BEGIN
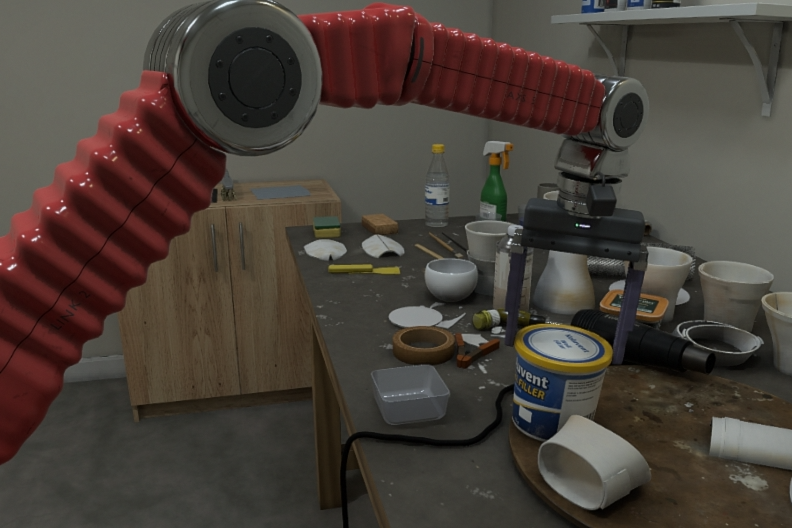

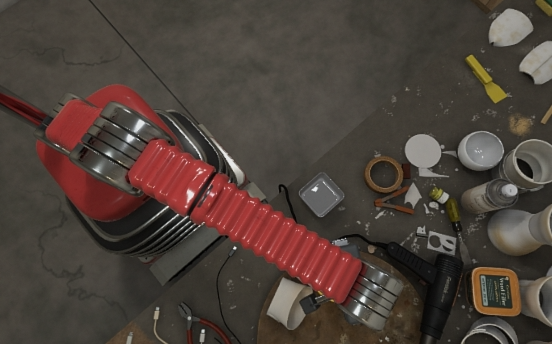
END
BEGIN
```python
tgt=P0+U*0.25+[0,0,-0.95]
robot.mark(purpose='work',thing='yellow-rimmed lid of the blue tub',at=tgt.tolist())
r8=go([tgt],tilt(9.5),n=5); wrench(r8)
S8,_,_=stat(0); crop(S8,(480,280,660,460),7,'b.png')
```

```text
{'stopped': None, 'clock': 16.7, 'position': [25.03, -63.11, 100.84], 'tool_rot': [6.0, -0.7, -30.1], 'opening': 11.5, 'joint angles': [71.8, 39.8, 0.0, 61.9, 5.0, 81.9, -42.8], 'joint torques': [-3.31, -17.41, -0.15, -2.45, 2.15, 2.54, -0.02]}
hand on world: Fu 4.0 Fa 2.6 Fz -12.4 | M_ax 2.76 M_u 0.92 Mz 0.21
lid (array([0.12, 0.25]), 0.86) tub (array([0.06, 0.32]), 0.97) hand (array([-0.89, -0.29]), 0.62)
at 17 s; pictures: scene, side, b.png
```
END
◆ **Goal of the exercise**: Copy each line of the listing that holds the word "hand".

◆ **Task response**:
hand on world: Fu 4.0 Fa 2.6 Fz -12.4 | M_ax 2.76 M_u 0.92 Mz 0.21
lid (array([0.12, 0.25]), 0.86) tub (array([0.06, 0.32]), 0.97) hand (array([-0.89, -0.29]), 0.62)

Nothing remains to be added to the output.